Alex Pinto

Personal information
- Full name: Carlos Alexandre Reis Pinto
- Date of birth: 8 July 1998 (age 27)
- Place of birth: Guimarães, Portugal
- Height: 1.87 m (6 ft 2 in)
- Position: Right-back

Team information
- Current team: Farense
- Number: 78

Youth career
- 2007–2011: Vitória Guimarães
- 2011: Os Sandinenses
- 2012–2013: Moreirense
- 2013–2017: Vitória Guimarães

Senior career*
- Years: Team / Apps / (Gls)
- 2017: Vitória Guimarães B / 4 / (0)
- 2017: Vitória Guimarães / 1 / (0)
- 2017–2020: Benfica B / 59 / (0)
- 2019–2020: → Gil Vicente (loan) / 16 / (0)
- 2020-2021: Farense / 23 / (0)
- 2022–2024: DAC Dunajská Streda / 50 / (0)
- 2024: Gil Vicente / 14 / (0)
- 2024–2026: Arouca / 21 / (0)
- 2026–: Farense / 12 / (0)

International career
- 2017: Portugal U19 / 2 / (0)
- 2017–2018: Portugal U20 / 7 / (0)

= Alex Pinto =

Portuguese footballer

Carlos Alexandre "Alex" Reis Pinto (born 8 July 1998) is a Portuguese professional footballer who plays as a right-back for Liga Portugal 2 club Farense.

==Club career==
Born in Guimarães, Pinto made his professional debut in a Segunda Liga match for Vitória Guimarães B against Freamunde on 30 January 2017. He debuted in Primeira Liga as a substitute in Vitória de Guimarães' last league match of the season, on 20 May, against Feirense. On 5 June, he signed a six-season contract with S.L. Benfica.

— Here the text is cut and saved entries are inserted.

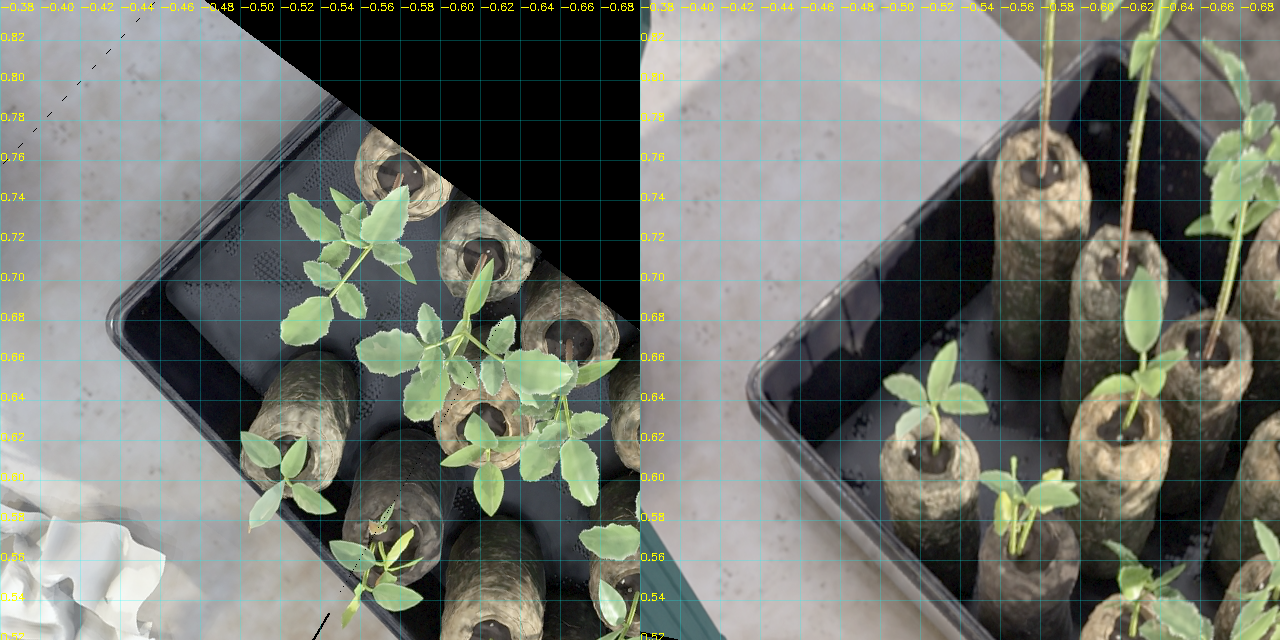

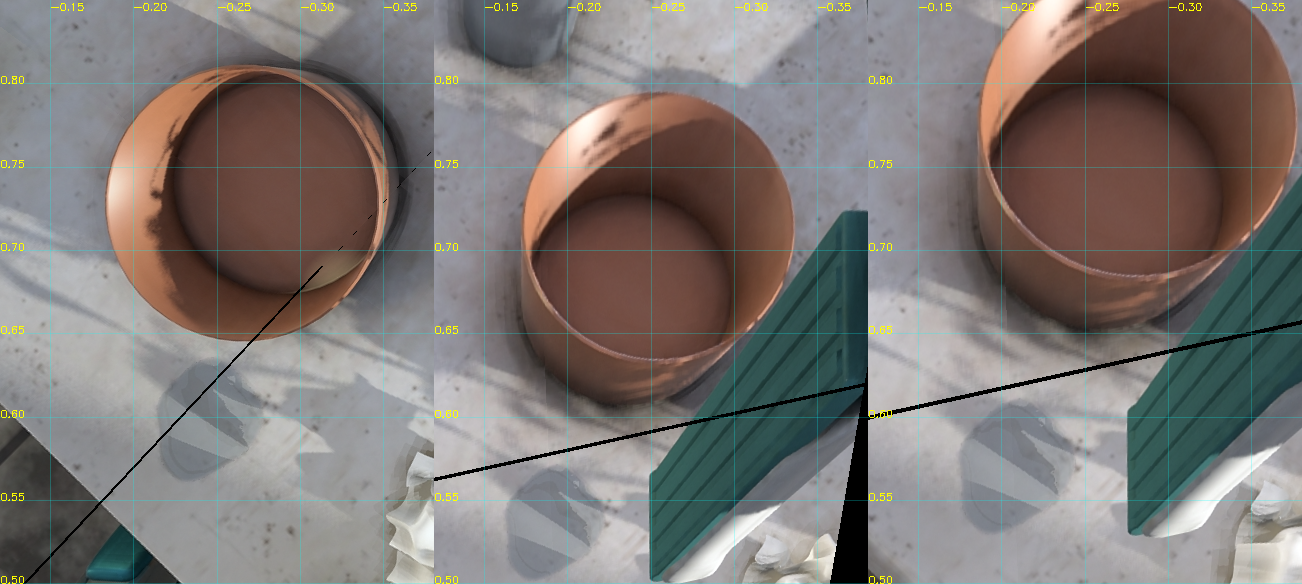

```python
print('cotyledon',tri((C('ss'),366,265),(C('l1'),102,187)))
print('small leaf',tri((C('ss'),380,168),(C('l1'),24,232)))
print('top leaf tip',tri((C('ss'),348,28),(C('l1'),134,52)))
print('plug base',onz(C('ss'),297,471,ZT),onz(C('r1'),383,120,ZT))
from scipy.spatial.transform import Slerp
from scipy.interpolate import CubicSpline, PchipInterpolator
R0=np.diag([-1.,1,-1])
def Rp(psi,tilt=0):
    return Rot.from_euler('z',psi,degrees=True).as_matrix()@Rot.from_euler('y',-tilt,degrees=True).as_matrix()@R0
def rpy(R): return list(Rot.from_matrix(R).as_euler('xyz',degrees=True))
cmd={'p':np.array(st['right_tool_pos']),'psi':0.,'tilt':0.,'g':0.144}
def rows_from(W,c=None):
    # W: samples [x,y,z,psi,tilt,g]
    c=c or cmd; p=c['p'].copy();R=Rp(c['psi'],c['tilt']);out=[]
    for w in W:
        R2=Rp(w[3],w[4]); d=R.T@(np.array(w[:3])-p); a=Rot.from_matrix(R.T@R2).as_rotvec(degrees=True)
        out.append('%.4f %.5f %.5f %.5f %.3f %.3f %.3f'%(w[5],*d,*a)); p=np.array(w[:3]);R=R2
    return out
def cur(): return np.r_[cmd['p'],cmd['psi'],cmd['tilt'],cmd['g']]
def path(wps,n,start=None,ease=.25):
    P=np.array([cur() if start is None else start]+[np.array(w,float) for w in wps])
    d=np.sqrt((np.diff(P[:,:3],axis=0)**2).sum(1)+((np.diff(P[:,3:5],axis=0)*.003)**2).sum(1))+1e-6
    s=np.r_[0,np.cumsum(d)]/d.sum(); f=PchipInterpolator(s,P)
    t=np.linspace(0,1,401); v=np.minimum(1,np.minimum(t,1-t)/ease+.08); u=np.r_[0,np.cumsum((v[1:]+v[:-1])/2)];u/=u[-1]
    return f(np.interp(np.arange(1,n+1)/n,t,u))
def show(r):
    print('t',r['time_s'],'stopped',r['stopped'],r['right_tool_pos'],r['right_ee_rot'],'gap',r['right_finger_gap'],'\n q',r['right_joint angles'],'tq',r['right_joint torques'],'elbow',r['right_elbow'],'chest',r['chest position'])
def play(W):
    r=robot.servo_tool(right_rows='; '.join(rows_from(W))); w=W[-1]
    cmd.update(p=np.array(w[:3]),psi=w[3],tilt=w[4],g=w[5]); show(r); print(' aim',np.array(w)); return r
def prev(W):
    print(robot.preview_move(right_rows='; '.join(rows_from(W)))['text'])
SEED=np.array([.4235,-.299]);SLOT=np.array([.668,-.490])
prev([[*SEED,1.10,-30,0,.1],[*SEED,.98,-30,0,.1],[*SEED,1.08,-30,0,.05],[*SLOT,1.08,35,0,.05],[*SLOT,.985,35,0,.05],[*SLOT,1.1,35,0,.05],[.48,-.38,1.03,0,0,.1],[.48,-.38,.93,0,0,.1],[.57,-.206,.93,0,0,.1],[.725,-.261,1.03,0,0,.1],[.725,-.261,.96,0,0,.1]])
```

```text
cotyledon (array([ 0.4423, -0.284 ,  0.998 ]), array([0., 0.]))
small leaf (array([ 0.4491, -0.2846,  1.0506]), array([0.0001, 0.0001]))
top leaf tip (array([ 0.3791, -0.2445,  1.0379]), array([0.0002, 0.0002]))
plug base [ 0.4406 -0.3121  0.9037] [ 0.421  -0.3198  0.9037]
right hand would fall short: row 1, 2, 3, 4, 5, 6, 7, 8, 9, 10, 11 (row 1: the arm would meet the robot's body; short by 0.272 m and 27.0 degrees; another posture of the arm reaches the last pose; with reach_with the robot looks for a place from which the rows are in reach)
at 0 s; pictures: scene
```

In January 2024, Pinto returned to Primeira Liga Gil Vicente having previously spent time with the club on loan, returning to Portugal following a spell in Slovakia with DAC Dunajská Streda.

On 2 July 2024, Pinto moved to fellow Primeira Liga side Arouca, signing a two-year contract. On 7 January 2026, following 24 appearances for the club, his contract was terminated by mutual agreement.

On 27 January 2026, Pinto returned to Farense, competing in Liga Portugal 2, signing a six-month contract.